International law firm Hogan Lovells partner and mining head Warren Beech explains that a Section 54 instruction, which requires the closure of a mine in its entirety or a particular mine workplace, can be issued by the Mine Health and Safety Inspectorate (MHSI) under situations that would lead a reasonable person to deem the health and safety of any person at the mine to be compromised.

However, he notes that mining companies have criticised the lack of clarity relating to the circumstances under which a Section 54 instruction can be issued and whether the instruction must be applied to an entire mine or only part of a mine, arguing that applying stoppages across an operation results in crippling and uncalled-for production losses.

Further criticism is levelled at MHSI inspectors for failing to apply alternative sections of the MHSA, particularly Section 55, which does not require a mine to close, but rather that the corrective measures stipulated by an inspector following an inspection be implemented.
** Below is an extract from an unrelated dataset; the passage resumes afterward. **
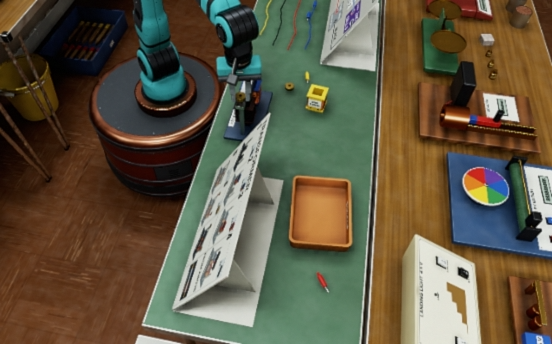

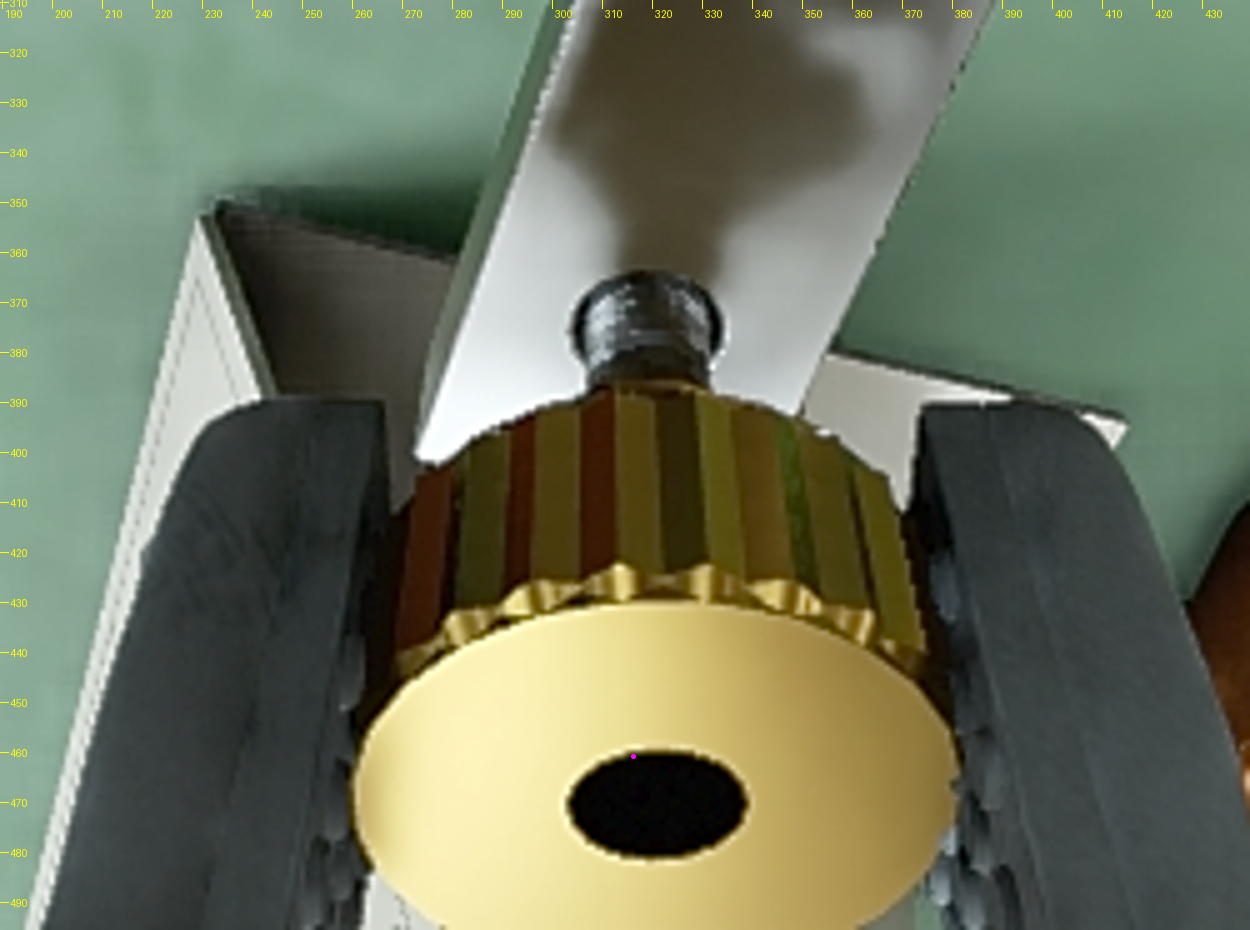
Last month, the Labour Court set aside a Section 54 mine stoppage order at gold miner AngloGold Ashanti’s Kopanang mine, in the North West, with judge André van Niekerk stating that the MHSI acted “outside of the bounds of rationality” in enforcing a stoppage of the entire mine.
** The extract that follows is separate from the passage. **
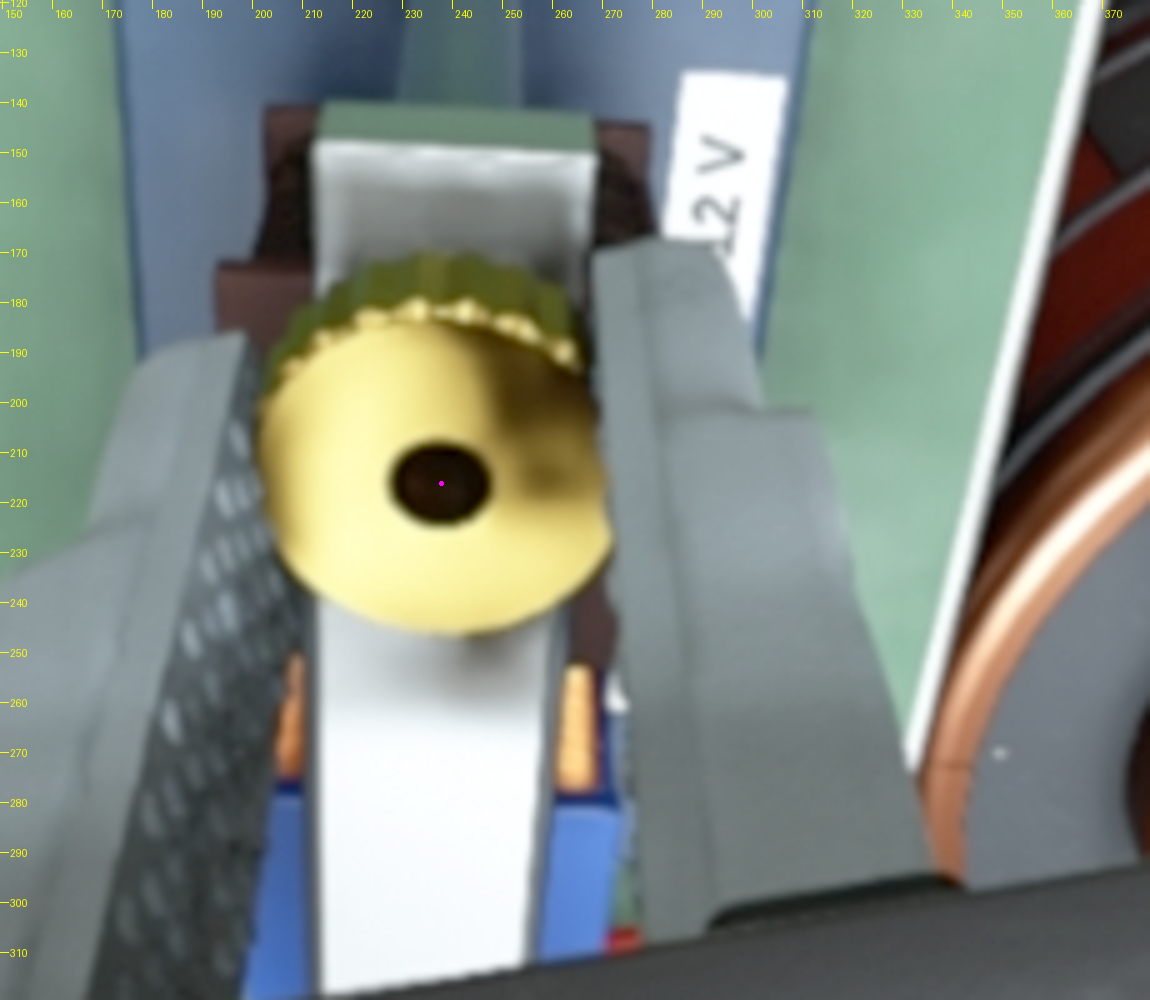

The stoppage was issued based on the inspection of Level 44 of Section 12 at the mine, which employs only about 2% of the 4 000-plus employees at the mine.
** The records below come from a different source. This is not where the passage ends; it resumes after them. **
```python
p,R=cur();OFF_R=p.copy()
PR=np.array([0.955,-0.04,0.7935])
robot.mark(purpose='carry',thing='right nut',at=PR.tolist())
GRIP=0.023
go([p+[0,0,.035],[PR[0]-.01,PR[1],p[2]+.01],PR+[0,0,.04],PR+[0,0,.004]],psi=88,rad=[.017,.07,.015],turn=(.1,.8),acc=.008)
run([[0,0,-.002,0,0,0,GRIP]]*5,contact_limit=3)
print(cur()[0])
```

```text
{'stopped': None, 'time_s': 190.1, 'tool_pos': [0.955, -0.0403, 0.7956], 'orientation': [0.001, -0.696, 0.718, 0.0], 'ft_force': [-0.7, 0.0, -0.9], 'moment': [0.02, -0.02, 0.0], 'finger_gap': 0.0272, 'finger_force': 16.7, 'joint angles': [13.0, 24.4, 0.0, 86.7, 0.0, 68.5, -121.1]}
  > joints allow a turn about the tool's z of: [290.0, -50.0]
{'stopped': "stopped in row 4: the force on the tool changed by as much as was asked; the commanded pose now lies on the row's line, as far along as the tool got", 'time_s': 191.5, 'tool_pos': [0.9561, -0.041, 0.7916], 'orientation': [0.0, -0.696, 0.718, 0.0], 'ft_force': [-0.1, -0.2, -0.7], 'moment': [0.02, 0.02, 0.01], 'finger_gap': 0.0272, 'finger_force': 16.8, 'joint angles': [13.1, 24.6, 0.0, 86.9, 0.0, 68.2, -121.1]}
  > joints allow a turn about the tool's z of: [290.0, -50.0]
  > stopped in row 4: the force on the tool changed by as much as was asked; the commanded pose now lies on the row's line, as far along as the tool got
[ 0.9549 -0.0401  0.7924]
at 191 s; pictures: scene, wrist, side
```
The Chamber of Mines welcomed the judgment last month, saying that it “provides greater clarity, which will be useful to industry and the inspectorate”.

“We believe that the Labour Court has, in this case, clarified the limits on the powers of the inspectorate,” the chamber added, pointing out that this gave credence to the industry’s attempts to engage with the Department of Mineral Resources (DMR) “to avoid unjustified stoppages that are responsible for compounding industry losses in already trying financial times”.

Beech explains that a series of six instructions were issued in terms of Section 54 at Kopanang, following an October inspection of Level 44.

“The first two instructions prohibited the use of explosives at the entire mine and all underground tramming operations. The effect was that the entire mine was closed from October 17 at a significant loss.”

Following unsuccessful appeals by AngloGold Ashanti to have the instruction amended or overturned by the regional principal inspector of mines and DMR acting mines chief inspector Xolile Mbonambi, the matter was taken to the Labour Court.

The instruction was overturned by the court, as it found that the Level 44 workplace only employed a small percentage of the overall workforce employed at the mine. Further, the court found that conditions on Level 44 were not automatically representative of the entire mine and no specific circumstances existed on Level 44 that rendered the whole mine unsafe, or constituted circumstances under which the relevant inspector could reasonably issue instructions for the entire mine.

“It is hoped that the AngloGold Ashanti judgment will be regarded as useful guidance to all stakeholders in the industry going forward,” Beech concludes.